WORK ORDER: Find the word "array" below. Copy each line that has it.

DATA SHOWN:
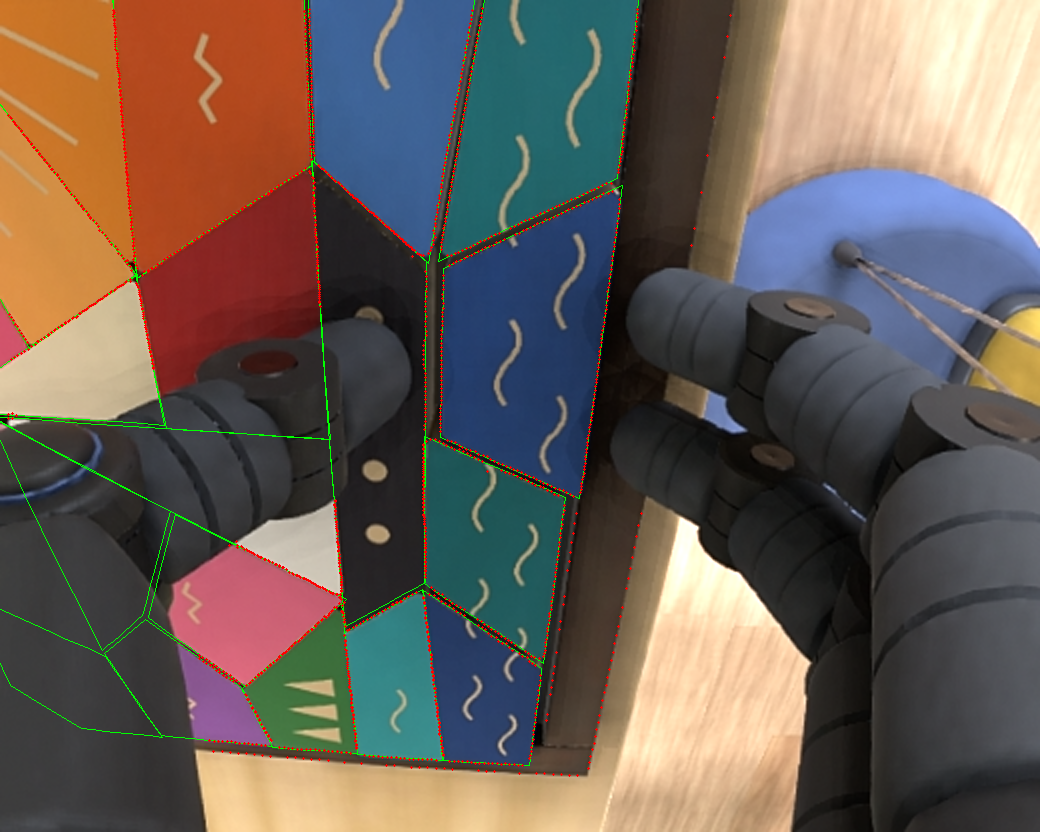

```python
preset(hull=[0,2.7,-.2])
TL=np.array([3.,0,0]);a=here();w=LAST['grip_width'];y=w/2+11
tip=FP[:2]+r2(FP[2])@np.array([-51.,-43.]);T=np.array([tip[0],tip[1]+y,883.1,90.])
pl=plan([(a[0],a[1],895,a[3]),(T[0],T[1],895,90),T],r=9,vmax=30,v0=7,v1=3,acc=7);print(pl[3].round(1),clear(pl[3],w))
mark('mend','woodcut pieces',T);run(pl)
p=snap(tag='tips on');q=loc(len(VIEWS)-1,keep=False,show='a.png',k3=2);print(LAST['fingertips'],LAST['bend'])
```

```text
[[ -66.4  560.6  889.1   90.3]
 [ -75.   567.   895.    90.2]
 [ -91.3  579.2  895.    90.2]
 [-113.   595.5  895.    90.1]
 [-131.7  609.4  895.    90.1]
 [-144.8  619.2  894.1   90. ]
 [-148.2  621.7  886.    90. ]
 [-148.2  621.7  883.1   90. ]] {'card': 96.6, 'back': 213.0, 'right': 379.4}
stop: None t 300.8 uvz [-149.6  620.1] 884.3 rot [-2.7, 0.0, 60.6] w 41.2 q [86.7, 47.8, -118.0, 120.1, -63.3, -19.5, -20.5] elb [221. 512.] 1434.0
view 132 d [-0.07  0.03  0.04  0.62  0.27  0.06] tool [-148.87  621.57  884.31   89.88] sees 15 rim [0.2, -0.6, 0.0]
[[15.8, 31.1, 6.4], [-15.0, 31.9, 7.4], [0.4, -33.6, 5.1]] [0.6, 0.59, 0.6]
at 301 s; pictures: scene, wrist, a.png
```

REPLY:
TL=np.array([3.,0,0]);a=here();w=LAST['grip_width'];y=w/2+11
tip=FP[:2]+r2(FP[2])@np.array([-51.,-43.]);T=np.array([tip[0],tip[1]+y,883.1,90.])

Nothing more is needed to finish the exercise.